Kurz hinter dem Dorf kam mir ein Trekker entgegen. Der Landarbeiter hielt an, und von seinem hohen Sitz herunter fragte er: „Wie weit wollen Sie denn gehen?“

„Bis zum nächsten Dorf „, antwortete ich, „ich liebe einsame Landstraßen, mit Blick in die Weite!“

Der Arbeiter nickte: „Die Straße sollten Sie aber besser nicht gehen, die geht hier keiner, hier wird immer nur gefahren“, sagte er.

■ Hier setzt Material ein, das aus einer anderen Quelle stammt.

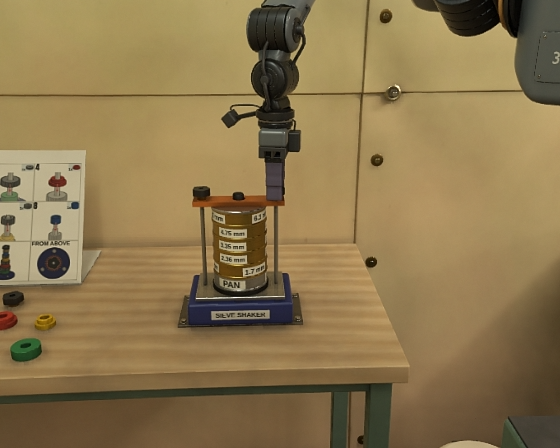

„Ach, das ist interessant“, erwiderte ich, „gibt es hier irgendwelche Gefahren?“

„Weiß ich nicht“, der Arbeiter wirkte plötzlich kurz angebunden, „kann ich Ihnen nicht sagen, ich weiß nur, hier geht keiner, hier sind mal Leute weggekommen, seitdem geht hier keiner mehr, fahren geht, selbst mit Fahrrad, dabei passiert nichts, aber gehen tut hier keiner mehr, mehr kann ich Ihnen nicht sagen.“

„Leute weggekommen? Wann? Öfter?“, fragte ich dümmlich.

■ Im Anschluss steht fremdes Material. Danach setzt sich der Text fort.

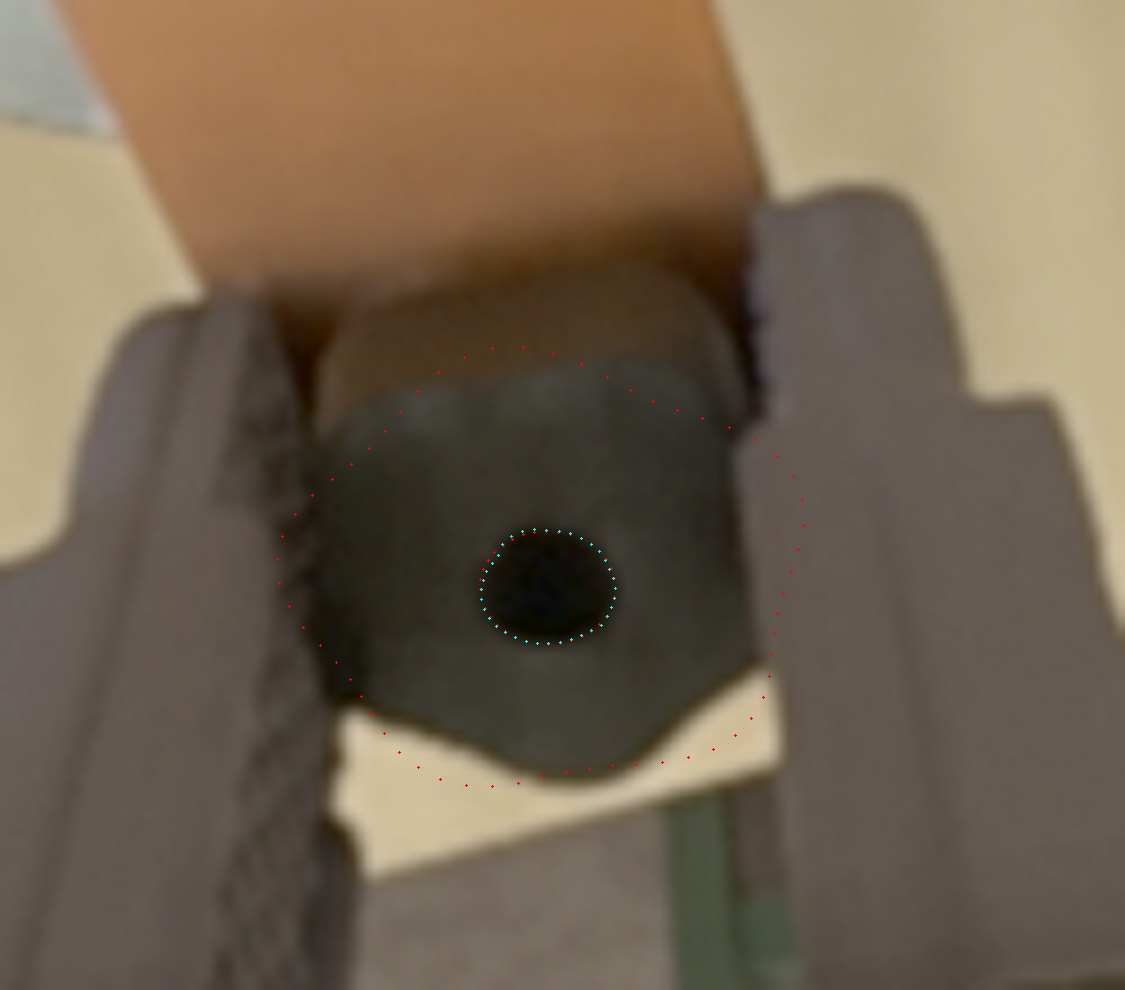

„Paar Jahre ist das jetzt her, das letzte Mal, seitdem geht hier keiner mehr.“

„Na, ich geh erstmal ein Stück“, meinte ich, und der Arbeiter nickte und fuhr weiter.

Die reifen Kornfelder, die Wiesen, auf denen Kühe im Schatten vereinzelter Baumgruppen grasten, die Tümpel und wilden Sümpfe in den Niederungen: die weite Landschaft tat mir gut! – Die Erde und die Tiere mögen uns Menschen, sie lassen sich von uns pflegen und sind freigiebig mit ihrer Fruchtbarkeit. – Wohin mein Blick auch fiel: überall zeigte sich unser sinnvolles Walten und Gestalten. Und die gelassenen Schwünge der Hügel ließen die Macht erahnen, die uns auf ihrer Haut gewähren läßt.

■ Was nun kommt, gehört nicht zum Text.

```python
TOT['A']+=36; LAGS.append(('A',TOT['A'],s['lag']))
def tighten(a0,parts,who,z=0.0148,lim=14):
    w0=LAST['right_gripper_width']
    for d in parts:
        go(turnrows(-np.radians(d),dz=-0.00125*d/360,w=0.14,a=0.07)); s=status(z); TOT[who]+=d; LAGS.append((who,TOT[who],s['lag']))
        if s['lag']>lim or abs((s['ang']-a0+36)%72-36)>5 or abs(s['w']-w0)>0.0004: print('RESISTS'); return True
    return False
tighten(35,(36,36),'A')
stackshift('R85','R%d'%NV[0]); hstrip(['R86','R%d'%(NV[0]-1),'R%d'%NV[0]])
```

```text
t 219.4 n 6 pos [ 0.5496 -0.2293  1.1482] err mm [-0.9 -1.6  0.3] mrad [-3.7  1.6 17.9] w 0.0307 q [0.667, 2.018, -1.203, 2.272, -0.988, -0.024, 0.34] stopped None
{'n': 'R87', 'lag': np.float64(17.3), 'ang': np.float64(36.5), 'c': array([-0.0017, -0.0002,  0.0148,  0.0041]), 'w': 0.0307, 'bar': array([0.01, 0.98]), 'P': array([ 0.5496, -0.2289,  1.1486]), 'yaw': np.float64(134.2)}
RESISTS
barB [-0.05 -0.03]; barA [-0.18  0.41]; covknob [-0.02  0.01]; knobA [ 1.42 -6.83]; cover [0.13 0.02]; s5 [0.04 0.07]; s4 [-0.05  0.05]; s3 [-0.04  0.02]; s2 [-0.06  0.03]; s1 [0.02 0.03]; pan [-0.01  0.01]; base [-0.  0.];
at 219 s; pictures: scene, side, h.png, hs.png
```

Mit jedem Schritt mußte ich mehr über den Bauern schmunzeln: Entweder die Dörfler waren abergläubisch oder sie wollten die Touristen foppen! – Ich hatte jahrelang in einem Dorf gelebt, ich wußte, daß die Landleute nicht gerne zu Fuß gehen. Für meine zweistündigen Abendspaziergänge wurde ich belacht: daß jemand freiwillig zwei Stunden zu Fuß geht, konnten sie nicht nachvollziehen. Die Allee hinter dem Dorf bis zur ersten Biegung mit dem Hund mal hin und hergehen, ja, aber freiwillig 10 Kilometer, jeden Abend?

Ich finde den gleichen Weg zurück nie langweilig, meist hat man noch einmal ganz andere Ausblicke. Diesmal war ich besonders angetan vom Rückweg: aus der umgekehrten Perspektive sah die Landschaft so aus, als wäre ich hier noch nie gewesen!

Etwa eine halbe Stunde nach meiner Umkehr stutzte ich jedoch: Ich hatte bisher noch nichts von dem wiedererkannt, an dem ich auf dem Hinweg vorbeigekommen war! Ich maß dem wenig Bedeutung bei, vielleicht irrte ich mich. Doch mein Bewußtsein war geschärft, und eine viertel Stunde später fragte ich mich ernstlich, ob ich aus Versehen irgendwo auf eine Abzweigung geraten war, ohne es zu merken, ob ich mich verlaufen hatte.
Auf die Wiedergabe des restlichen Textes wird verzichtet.